Si è spesso parlato di come la condizione femminile sia mutata nel tempo, e di come ad oggi le donne abbiano conquistato e acquistato potere quasi quanto l’uomo.
Una libertà, quella femminile, che passa dalla propria realizzazione sino alla libertà che vede coinvolto il corpo stesso.
E’ davvero così? Parola alle donne.
Le donne sono davvero libere di essere senza incappare in critiche (maschili e femminili) e giudizi maschilisti?
Piuttosto che insegnare alle donne ad eclissare la propria femminilità si dovrebbe spiegare e insegnare al sesso opposto a cosa facciano riferimento quei limiti di libertà che spesso vengono valicati da chi crede che la lunghezza di una gonna dia loro diritto d'esprimersi in un certo modo, come se un corpo meno vestito sia aperto ad accogliere espressioni sessiste; un limite sociale questo che si rivela ogni qualvolta la notizia di una donna vittima di violenza sia fisica che verbale non scuote poi così tanto, un limite sociale questo alimentato dalle ignoranti affermazioni da parte di chi, privo di sgomento, afferma " eh!
Ma se ne va in giro vestita in quel modo.."
In Italia la violenza sulle donne viene ancora giustificata. Quella delle donne è divenuta una battaglia contro la violenza per la sopravvivenza, lotte che non sanno più di diritti ma di dolore, quasi come se quella delle donne fosse una specie in via d'estinzione.
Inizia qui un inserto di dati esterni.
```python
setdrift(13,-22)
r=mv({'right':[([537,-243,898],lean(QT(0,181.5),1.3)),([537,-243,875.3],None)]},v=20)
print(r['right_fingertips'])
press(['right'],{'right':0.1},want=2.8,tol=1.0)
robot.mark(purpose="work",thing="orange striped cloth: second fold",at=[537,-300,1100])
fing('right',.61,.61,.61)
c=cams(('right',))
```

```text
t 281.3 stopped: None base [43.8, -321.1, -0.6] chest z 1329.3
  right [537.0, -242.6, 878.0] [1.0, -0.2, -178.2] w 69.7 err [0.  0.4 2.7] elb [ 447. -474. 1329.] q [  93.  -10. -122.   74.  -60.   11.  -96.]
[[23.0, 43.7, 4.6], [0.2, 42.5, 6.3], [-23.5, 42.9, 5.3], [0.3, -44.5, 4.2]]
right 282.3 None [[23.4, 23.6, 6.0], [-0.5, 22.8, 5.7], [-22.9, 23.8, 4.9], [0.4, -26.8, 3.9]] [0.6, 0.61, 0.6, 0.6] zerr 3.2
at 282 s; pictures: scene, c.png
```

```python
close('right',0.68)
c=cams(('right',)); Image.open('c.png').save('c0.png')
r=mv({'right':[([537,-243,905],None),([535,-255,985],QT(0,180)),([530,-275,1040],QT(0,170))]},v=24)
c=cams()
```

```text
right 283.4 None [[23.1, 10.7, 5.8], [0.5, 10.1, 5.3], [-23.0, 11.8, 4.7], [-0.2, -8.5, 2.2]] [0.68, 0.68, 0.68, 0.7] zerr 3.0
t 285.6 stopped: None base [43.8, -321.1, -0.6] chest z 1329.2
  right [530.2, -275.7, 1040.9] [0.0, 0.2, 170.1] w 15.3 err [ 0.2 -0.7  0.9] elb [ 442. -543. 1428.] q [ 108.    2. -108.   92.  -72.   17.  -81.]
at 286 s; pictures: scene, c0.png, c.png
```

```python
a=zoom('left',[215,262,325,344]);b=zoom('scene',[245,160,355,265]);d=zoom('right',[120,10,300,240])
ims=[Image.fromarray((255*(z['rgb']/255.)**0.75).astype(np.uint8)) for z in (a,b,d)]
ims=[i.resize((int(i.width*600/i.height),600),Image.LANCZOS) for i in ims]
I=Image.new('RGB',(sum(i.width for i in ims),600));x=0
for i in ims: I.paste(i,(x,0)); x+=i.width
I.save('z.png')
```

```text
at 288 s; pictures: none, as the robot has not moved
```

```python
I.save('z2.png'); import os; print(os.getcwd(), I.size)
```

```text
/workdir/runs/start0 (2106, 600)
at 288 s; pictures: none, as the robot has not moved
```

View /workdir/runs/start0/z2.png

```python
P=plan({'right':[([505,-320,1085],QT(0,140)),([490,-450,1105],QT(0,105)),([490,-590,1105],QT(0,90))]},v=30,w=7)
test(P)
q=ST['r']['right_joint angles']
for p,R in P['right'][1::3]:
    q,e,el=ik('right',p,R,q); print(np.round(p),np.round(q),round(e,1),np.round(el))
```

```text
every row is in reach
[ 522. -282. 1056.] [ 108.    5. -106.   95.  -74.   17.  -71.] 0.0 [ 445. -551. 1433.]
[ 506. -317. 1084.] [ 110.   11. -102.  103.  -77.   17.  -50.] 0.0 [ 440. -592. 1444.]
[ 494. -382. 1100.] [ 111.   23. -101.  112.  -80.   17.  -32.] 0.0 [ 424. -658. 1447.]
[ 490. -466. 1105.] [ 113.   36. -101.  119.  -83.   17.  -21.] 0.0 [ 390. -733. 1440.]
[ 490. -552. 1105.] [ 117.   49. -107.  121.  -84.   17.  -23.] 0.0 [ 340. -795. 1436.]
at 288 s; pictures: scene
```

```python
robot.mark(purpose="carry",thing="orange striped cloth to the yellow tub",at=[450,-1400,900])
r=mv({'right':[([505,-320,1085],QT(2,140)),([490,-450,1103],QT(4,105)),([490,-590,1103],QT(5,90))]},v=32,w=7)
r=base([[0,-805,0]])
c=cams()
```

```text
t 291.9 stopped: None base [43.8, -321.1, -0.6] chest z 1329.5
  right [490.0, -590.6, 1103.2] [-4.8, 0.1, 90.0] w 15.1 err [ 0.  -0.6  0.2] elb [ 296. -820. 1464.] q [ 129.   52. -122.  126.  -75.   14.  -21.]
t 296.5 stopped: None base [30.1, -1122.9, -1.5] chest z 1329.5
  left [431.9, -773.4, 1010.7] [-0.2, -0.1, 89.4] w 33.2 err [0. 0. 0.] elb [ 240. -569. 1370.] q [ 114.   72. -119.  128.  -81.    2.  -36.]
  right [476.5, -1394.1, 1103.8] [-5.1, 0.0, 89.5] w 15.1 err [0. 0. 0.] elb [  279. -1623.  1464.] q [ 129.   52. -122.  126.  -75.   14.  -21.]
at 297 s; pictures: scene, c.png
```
La donna non è più portatrice di una ricercata emancipazione che veda i propri diritti al pari di quelli maschili, ma l’emancipazione della donna oggi sembra limitarsi a un’illusione femminile di cui il secolo in cui viviamo è portavoce.
Il femminismo non è più emancipativo, ma differenzialista e individualista, e mira ad enfatizzare i propri e singoli interessi che obliano l’emancipazione femminile in sé.
L’emancipazione che vede come protagonista la donna deve essere parte di un processo evolutivo che sia anche sociale poiché è la condanna da parte della società ad alzare muri di delimitazione progressiva.
Una società non pronta ad accettare una figura femminile di successo che sia anche generatrice di prole e che vede in quest’ ultimo il cancro da evitare non può parlare di evoluzione, una società portavoce della libertà democratica che oltre ad essere di pensiero e di parola sia libera da preconcetti, aperta all’accettazione di una figura diversa.
Si potrà parlare di libertà quando una donna indosserà un abito con una scollatura profonda senza essere giudicata come poco di buono, o oggetto di attenzioni da parte di quegli uomini che con sguardi pesanti e commenti poco carini violano la libertà femminile del "costume".
Insomma non si sarà pronti alla parità finché i cliché sociali non saranno eliminati, finché non avrà inizio un processo di accettazione a più teste, in cui l’una sia diversa dall’altra senza nessun timore, potrà parlarsi di evoluzione quando ognuno, nel proprio piccolo, tacerà di fronte ad una figura femminile (o maschile) diversa dalla propria.
Chi stabilisce come essere donna?
Non esiste un manuale di istruzione, ci sarà un motivo se siamo stati generati come esseri pensanti, come esseri capaci d’essere ognuno unico, e diverso, a suo modo.